La reina no se esperaba lo que ocurrió a continuación. La mano de Yaya Ceravieja salió disparada, trozos de cuerda cayendo de ella, y le cruzó la cara de un bofetón.
—¿Me amenazas con eso? —dijo—. ¿A mí? ¿Que me estoy haciendo vieja?
La mano de la mujer elfo subió lentamente hacia la lívida marca que le cruzaba la mejilla. Los elfos levantaron sus arcos, esperando una orden.
—Vuelve al sitio del que has venido —dijo Yaya—. Te llamas diosa y no sabes nada, señora, nada. Lo que no muere no puede vivir. Lo que no vive no puede cambiar. Lo que no cambia no puede aprender. La criatura más diminuta que muere en la hierba sabe más que tú. Tienes razón, soy vieja. Tú has vivido más tiempo que yo, pero soy más vieja que tú. Y mejor que tú. Y, señora, eso no cuesta mucho.
La reina la atacó con salvaje ferocidad.
El rebote del golpe mental hizo caer de rodillas a Tata Ogg. Yaya Ceravieja parpadeó.
—No ha estado nada mal —graznó—. Pero todavía estoy de pie, y todavía no me he arrodillado. Y todavía tengo fuerzas…
Un elfo se desplomó. Esta vez la reina se bamboleó.
—Oh, y no puedo seguir perdiendo el tiempo con esto —dijo, y chasqueó los dedos.
Hubo una pausa. La reina volvió la mirada hacia sus elfos.
—No pueden disparar —dijo Yaya—. Y además tú no querrías eso, ¿verdad? No te conformarás con un final tan sencillo, ¿verdad?

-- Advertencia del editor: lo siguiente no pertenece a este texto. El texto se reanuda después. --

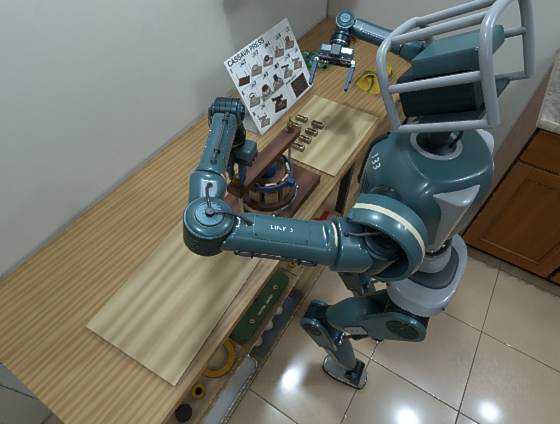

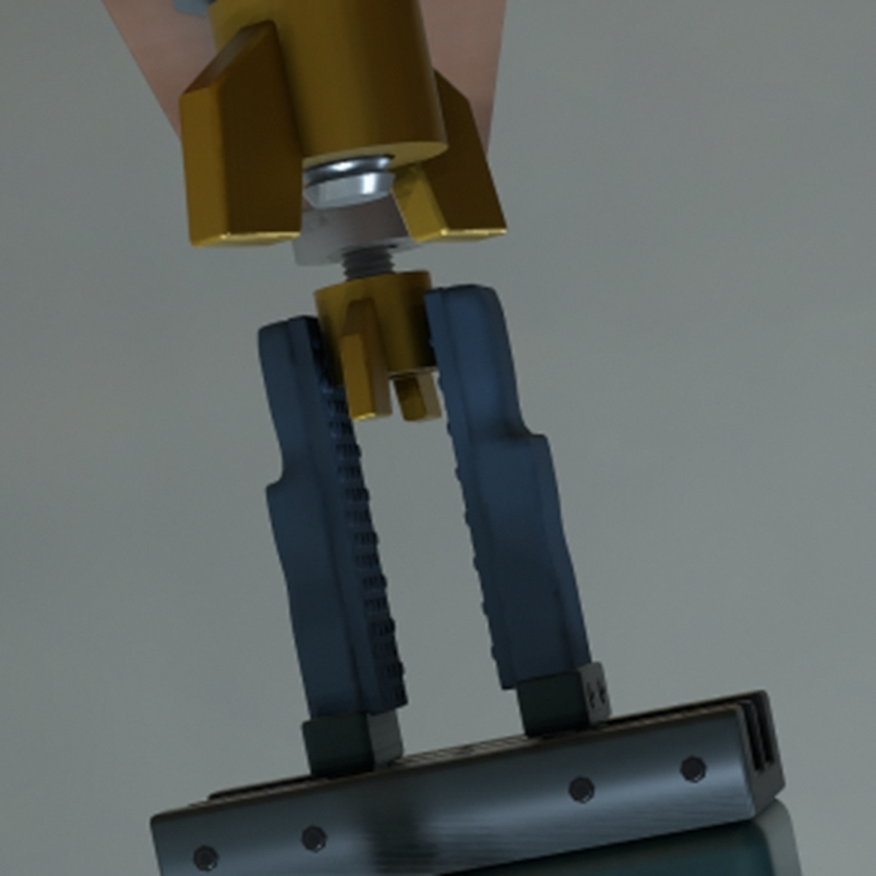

—¡No puedes estar conteniéndolos! ¡No tienes tanto poder!
—¿Quieres saber de cuánto poder dispongo, señora? ¿Aquí, encima de la hierba de Lancre?
Dio un paso al frente. El poder chisporroteó en el aire y la reina tuvo que retroceder.
—¿En mi propio terreno? —dijo Yaya.
Volvió a abofetear a la reina, esta vez casi con dulzura.
—¿Qué es esto? —preguntó Yaya Ceravieja—. ¿Es que no puedes oponer ninguna resistencia? ¿Dónde está vuestro poder ahora, señora? ¡Haced acopio de vuestro poder, señora!
—¡Vieja estúpida!
Fue sentido por cada ser vivo en un radio de una legua. Las criaturas más pequeñas murieron. Los pájaros llovieron del cielo en locas espirales. Tanto elfos como humanos cayeron al suelo, llevándose las manos a la cabeza.
Y en el huerto de Yaya Ceravieja las abejas salieron de sus colmenas.
Surgieron de ellas como una nube de vapor, entrechocándose en su prisa por alzar el vuelo. El profundo zumbido de los zánganos servía de contrapunto a los frenéticos rugidos de las obreras.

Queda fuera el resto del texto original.